New AI retrieves sound effects from onomatopoeia images
Researchers built a bidirectional model to match comic-style text art with audio clips.
A team of researchers led by Keisuke Imoto from Ritsumeikan University has developed a novel bidirectional retrieval system that connects onomatopoeic images—stylized visual representations of sound words like 'BANG' or 'SIZZLE'—with corresponding audio clips. In multimedia production, especially comics and animation, creators manually search for sound effects that match the visual impression of onomatopoeia. The new framework addresses this gap by first extracting embeddings from pretrained image (CLIP) and audio (CLAP) encoders, then training lightweight projection heads to re-align the representations into a shared space. This approach enables accurate retrieval in both directions: from onomatopoeic images to sounds and from sounds to onomatopoeic images.
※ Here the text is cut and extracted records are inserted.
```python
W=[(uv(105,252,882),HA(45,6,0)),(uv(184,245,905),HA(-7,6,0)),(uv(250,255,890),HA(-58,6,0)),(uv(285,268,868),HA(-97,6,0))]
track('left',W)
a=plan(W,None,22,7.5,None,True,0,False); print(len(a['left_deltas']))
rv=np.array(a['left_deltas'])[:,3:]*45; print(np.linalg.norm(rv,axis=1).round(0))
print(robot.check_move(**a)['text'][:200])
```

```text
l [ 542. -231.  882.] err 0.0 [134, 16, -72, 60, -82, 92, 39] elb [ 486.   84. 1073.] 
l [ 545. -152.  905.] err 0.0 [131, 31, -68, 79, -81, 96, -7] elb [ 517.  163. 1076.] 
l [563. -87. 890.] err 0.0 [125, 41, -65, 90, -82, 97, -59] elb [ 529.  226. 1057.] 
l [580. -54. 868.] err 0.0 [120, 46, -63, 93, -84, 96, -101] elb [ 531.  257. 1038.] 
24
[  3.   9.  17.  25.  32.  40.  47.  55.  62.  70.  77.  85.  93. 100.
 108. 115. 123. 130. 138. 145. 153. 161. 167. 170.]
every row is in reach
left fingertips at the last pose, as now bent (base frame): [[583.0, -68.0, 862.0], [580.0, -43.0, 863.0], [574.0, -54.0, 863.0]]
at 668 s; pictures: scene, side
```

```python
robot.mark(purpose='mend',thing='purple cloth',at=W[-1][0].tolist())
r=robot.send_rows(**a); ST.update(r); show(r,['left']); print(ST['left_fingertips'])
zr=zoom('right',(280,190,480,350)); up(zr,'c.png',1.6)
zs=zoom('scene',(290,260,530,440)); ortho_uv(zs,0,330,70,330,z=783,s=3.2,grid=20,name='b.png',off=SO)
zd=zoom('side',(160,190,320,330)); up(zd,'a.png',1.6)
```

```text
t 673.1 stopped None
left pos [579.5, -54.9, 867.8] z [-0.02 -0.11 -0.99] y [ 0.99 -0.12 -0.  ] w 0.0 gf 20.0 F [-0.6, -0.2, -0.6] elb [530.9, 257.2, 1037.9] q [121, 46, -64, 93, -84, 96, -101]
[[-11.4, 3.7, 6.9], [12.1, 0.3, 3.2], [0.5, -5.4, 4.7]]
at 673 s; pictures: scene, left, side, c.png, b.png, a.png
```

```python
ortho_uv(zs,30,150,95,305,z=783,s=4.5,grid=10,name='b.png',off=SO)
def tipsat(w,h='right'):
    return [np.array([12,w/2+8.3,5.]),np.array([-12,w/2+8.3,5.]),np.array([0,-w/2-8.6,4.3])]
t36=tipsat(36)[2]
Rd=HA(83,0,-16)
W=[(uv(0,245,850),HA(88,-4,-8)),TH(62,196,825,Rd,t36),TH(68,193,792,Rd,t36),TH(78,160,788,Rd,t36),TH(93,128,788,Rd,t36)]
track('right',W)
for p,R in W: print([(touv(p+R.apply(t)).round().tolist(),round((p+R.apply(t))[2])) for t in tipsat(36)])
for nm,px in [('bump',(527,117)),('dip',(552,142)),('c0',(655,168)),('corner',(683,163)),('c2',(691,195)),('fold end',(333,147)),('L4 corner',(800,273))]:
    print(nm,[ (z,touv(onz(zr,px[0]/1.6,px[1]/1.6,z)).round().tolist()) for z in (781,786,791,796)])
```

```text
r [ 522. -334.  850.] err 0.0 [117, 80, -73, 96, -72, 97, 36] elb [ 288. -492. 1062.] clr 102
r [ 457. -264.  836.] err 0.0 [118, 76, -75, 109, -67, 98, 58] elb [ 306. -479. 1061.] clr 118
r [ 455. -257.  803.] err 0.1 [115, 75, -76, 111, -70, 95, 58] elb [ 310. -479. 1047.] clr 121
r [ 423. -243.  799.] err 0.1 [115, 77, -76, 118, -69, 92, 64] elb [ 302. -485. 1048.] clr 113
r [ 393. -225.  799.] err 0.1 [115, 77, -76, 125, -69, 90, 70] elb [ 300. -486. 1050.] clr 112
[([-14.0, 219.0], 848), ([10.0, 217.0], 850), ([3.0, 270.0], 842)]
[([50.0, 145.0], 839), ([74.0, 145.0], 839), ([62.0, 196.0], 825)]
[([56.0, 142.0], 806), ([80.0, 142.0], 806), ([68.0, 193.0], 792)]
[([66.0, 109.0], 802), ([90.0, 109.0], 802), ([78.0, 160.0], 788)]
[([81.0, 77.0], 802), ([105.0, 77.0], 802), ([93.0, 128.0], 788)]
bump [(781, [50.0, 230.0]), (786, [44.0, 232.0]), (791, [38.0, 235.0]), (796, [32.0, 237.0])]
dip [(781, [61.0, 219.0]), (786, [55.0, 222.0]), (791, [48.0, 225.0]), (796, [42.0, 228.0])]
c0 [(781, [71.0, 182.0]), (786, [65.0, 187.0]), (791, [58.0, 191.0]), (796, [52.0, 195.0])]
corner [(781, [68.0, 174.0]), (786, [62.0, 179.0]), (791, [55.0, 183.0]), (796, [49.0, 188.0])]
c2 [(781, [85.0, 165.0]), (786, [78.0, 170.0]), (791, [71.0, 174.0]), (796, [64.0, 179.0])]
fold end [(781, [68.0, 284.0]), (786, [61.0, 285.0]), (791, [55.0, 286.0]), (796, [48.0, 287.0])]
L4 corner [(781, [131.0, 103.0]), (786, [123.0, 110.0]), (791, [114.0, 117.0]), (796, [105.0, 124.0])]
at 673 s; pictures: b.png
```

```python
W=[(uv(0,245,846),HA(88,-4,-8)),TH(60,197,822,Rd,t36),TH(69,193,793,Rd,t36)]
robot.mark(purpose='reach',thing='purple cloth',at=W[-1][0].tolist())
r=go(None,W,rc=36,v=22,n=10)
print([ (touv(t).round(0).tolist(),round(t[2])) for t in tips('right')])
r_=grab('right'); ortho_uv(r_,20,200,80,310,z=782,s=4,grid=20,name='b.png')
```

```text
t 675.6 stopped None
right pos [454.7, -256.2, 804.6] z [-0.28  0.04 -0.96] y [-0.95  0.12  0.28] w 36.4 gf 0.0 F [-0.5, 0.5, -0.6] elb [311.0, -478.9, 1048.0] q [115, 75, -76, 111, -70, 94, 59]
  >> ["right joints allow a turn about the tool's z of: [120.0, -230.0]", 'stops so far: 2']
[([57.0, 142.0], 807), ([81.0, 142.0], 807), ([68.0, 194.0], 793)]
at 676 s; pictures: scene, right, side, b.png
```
The team also introduced the Multimodal Image-Audio Onomatopoeia (MIAO) dataset, comprising paired onomatopoeic images and sound clips across 50 distinct sound event classes. Experimental results show that their method substantially outperforms a zero-shot baseline using raw CLIP and CLAP embeddings, demonstrating that domain-specific fine-tuning of pretrained representations is key to bridging visual and auditory onomatopoeia. This work opens up new possibilities for automated sound effect matching in comics, film, and game production, potentially cutting hours of manual search time for creators.
- MIAO dataset contains paired onomatopoeic images and sound clips across 50 sound event classes.
- Modality-specific projection heads re-align pretrained CLIP and CLAP embeddings for cross-modal retrieval.
- The method outperforms zero-shot baselines, enabling bidirectional retrieval with practical accuracy.
Why It Matters
Automates sound effect matching for comic and animation creators, saving hours of manual search.